Creating the Initial Infrastructure

  1. Select a Region to operate in (e.g. US East (N. Virginia)).
  2. Within the VPC (Virtual Private Cloud) service menu, create a VPC with default tenancy.
    1. Create a Subnet in the VPC and select an Availability Zone.
    2. Create an Internet Gateway and attach it to the VPC.
    3. Edit the Route Table associated to the VPC and add the following route:
      Destination: 0.0.0.0/0 Target: above Internet Gateway
  3. Create Security Groups to define the network security.
    1. Create a Security Group for the Web layer. Configure inbound rules for ports 80 (HTTP) and 443 (HTTPS) to be open from all sources (0.0.0.0/0).
    2. Create a Security Group for SSH access. Configure inbound rules for port 22 (SSH) to be open from SmartSimple office environments (contact SmartSimple for a list of static IPs).
    3. Create a Security Group for the Database layer. Configure inbound rules for port 3306 (MySQL) to be open from the above Web Security Group.
  4. Within the IAM service menu, create an Encryption Key. This will be used for volume encryption.
  5. Within the EC2 service menu, launch an EC2 Instance.
    1. From the AWS Marketplace, select the CentOS 6 image 'CentOS 6 (x86_64) - with Updates HVM'.
    2. Select an Instance Type of m4.xlarge.
    3. Select the VPC and corresponding Subnet.
    4. Create three storage Volumes and enable encryption on them using the above key.
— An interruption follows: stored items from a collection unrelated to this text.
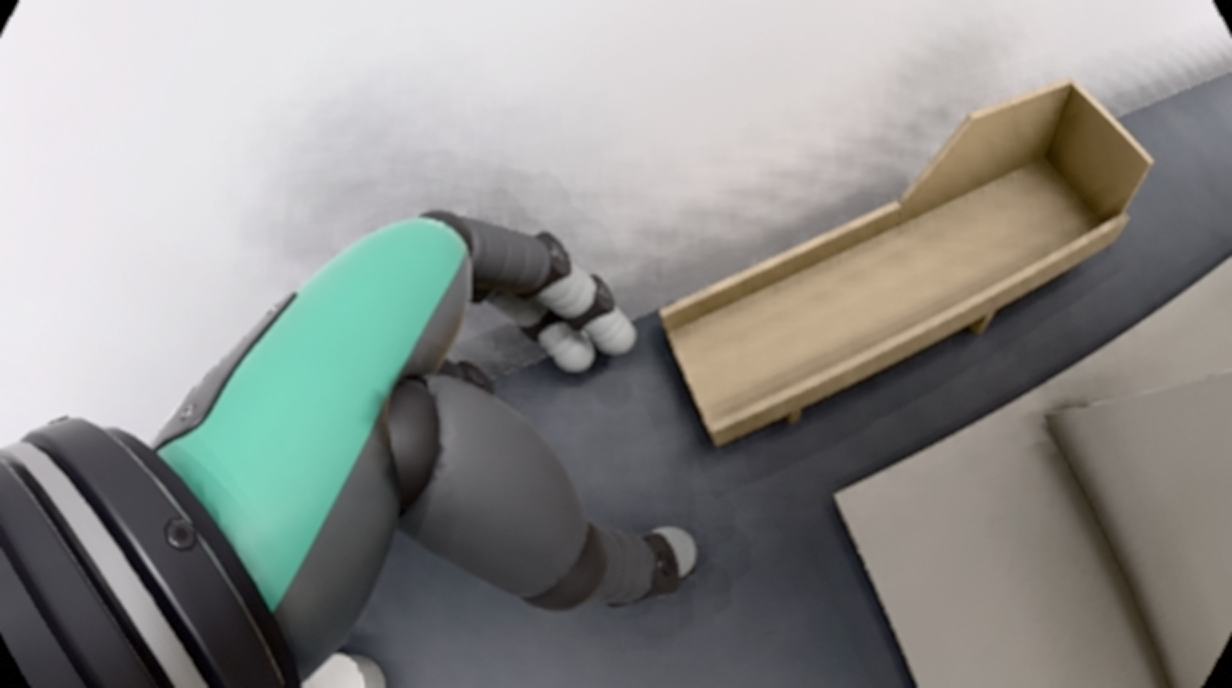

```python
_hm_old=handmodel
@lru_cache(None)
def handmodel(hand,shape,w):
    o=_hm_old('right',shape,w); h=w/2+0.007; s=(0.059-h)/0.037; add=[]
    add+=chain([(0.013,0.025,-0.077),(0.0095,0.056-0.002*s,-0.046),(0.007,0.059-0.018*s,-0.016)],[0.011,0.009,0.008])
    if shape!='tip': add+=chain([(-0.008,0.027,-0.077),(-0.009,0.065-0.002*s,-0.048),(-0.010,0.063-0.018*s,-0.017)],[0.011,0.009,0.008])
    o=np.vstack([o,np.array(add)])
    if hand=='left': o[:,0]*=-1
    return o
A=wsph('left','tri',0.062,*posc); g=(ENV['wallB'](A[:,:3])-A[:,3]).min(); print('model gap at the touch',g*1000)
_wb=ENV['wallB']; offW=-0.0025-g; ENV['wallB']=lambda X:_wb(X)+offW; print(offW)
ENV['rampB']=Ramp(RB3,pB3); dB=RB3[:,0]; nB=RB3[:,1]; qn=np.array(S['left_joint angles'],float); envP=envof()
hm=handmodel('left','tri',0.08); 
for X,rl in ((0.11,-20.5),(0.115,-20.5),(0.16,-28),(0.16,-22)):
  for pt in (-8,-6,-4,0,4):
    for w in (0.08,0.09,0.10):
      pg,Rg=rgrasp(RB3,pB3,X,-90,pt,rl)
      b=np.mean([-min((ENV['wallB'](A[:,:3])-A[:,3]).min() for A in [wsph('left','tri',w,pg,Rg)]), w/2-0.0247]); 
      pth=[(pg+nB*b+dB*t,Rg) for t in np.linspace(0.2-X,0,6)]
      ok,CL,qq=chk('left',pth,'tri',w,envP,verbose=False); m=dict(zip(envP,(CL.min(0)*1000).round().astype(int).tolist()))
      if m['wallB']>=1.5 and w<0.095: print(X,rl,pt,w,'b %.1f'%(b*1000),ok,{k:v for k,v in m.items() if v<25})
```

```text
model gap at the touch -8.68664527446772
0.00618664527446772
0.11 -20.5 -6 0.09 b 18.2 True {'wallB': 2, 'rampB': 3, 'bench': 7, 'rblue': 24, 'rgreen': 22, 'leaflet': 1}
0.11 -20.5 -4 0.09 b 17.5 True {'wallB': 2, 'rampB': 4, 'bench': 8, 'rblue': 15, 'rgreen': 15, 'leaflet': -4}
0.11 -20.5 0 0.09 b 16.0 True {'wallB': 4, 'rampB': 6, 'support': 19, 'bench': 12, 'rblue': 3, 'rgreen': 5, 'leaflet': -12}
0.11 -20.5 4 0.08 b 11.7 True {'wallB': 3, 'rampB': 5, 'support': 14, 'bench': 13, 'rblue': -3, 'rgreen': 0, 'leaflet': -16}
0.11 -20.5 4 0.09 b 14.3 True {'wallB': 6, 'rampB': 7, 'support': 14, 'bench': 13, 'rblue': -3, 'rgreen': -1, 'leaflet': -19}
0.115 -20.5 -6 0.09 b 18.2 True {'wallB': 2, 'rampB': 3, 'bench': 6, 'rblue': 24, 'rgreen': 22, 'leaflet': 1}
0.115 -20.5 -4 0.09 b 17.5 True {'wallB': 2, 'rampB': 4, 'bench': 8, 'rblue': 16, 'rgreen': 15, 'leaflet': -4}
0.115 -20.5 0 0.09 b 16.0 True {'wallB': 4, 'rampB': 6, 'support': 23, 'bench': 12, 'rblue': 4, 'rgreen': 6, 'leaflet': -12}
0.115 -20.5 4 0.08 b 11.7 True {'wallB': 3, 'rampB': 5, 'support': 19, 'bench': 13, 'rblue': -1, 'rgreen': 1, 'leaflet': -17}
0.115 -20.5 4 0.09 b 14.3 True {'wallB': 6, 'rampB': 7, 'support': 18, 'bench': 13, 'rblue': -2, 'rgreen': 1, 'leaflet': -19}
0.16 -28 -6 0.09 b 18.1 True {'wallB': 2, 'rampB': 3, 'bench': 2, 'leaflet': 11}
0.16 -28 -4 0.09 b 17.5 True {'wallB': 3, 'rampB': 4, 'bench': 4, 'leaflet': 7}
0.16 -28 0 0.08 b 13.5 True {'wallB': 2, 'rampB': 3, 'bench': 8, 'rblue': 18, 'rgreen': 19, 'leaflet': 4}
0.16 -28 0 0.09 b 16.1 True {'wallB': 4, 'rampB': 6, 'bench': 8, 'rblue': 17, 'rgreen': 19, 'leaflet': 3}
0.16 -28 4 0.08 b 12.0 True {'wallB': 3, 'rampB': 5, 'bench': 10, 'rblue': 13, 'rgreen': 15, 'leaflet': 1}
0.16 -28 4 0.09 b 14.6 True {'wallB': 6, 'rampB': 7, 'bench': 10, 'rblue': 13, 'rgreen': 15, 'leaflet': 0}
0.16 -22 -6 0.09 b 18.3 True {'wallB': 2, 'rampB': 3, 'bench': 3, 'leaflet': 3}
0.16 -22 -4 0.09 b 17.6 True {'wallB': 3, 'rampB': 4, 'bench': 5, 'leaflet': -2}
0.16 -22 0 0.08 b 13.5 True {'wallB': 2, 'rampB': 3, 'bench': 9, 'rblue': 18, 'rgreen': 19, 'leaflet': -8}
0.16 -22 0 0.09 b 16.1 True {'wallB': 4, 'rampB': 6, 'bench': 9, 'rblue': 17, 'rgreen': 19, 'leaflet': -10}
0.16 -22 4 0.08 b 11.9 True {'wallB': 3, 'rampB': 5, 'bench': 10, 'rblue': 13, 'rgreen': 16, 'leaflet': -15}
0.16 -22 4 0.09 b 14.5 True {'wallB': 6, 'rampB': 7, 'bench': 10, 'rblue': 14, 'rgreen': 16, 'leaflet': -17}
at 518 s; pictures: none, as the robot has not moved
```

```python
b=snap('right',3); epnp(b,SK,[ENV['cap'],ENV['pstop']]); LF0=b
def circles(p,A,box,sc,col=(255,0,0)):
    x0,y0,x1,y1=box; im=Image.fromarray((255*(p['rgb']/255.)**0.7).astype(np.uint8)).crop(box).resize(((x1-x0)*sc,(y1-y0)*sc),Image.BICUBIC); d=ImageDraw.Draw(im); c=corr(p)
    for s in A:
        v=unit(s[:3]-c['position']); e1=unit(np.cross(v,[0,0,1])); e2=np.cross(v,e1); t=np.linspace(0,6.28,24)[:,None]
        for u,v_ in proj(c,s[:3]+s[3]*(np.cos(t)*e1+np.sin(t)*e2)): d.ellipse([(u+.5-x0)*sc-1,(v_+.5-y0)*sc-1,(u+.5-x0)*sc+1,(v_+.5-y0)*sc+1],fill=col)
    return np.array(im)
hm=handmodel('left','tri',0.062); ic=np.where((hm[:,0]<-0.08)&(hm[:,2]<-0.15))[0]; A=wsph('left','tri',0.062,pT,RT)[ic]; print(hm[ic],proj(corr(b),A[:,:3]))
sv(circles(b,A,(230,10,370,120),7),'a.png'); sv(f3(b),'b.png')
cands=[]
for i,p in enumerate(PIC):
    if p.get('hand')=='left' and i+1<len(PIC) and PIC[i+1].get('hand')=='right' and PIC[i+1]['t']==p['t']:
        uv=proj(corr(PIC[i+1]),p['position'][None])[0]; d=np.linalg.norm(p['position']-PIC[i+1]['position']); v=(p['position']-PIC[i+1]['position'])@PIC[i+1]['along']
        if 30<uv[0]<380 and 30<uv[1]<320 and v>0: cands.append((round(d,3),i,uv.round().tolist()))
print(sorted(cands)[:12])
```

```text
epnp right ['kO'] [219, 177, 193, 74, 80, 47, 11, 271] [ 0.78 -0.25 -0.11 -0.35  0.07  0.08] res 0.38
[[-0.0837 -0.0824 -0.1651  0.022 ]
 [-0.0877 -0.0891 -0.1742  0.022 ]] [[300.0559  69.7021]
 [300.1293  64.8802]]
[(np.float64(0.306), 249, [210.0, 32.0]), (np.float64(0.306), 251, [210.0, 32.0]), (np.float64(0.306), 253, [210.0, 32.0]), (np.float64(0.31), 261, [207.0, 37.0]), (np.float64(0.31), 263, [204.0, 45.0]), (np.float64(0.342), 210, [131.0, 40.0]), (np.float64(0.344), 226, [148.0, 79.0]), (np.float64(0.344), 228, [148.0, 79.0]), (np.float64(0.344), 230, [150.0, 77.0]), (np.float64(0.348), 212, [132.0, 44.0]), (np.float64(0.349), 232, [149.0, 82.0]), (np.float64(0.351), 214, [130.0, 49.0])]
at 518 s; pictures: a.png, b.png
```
Set the volumes with the following details:
      Name Type Device Size (GiB)
      Root Root /dev/sda1 10
      SmartSimple EBS /dev/sdf 1000
      Ext EBS /dev/sdg 30
    5. Encrypt the volumes with the above Encryption Key.
    6. Associate the above Web and SSH Security Groups.

Optional RDS Deployment

While the above steps are sufficient for a base SmartSimple environment, the following instructions are optional if you wish to provision a high availability clustered environment by adding an AWS Relational Database Service (RDS) instance.

  1. Within the RDS service menu, create a new DB Subnet Group and add Subnets for two different Availability Zones.
  2. Create a new Parameter Group based off the default 'mariadb10.0'. Set the following parameters:
    connect_timeout = 60
    interactive_timeout = 60
    log_bin_trust_function_creators = 1
    time_zone = your local timezone (e.g. 'US/Eastern')
    wait_timeout = 60
  3. Launch a DB Instance.
    1. Select the MariaDB database engine (version 10.0.x).
    2. Select an Instance Class of db.m4.large (if deploying RDS, the EC2 instance created above may be resized from m4.xlarge down to m4.large).
    3. You may choose whether to enable Multi-AZ Deployment or not.
    4. Set Allocated Storage to 200GB.
    5. Select the VPC, Subnet Group, Security Group, and DB Parameter Group previously created.
    6. Set Publicly Accessible to no, and Enable Encryption to yes and select the Encryption Key previously created.
    7. You may set Auto Minor Version Upgrade to yes to allow for automatic updates.

Creating Additional Environments

In order to create additional environments whether backups for disaster recovery, or for development and testing you can simply take snapshots of the EC2 and RDS instances and deploy new images. You may need to first create new VPC containers for these environments.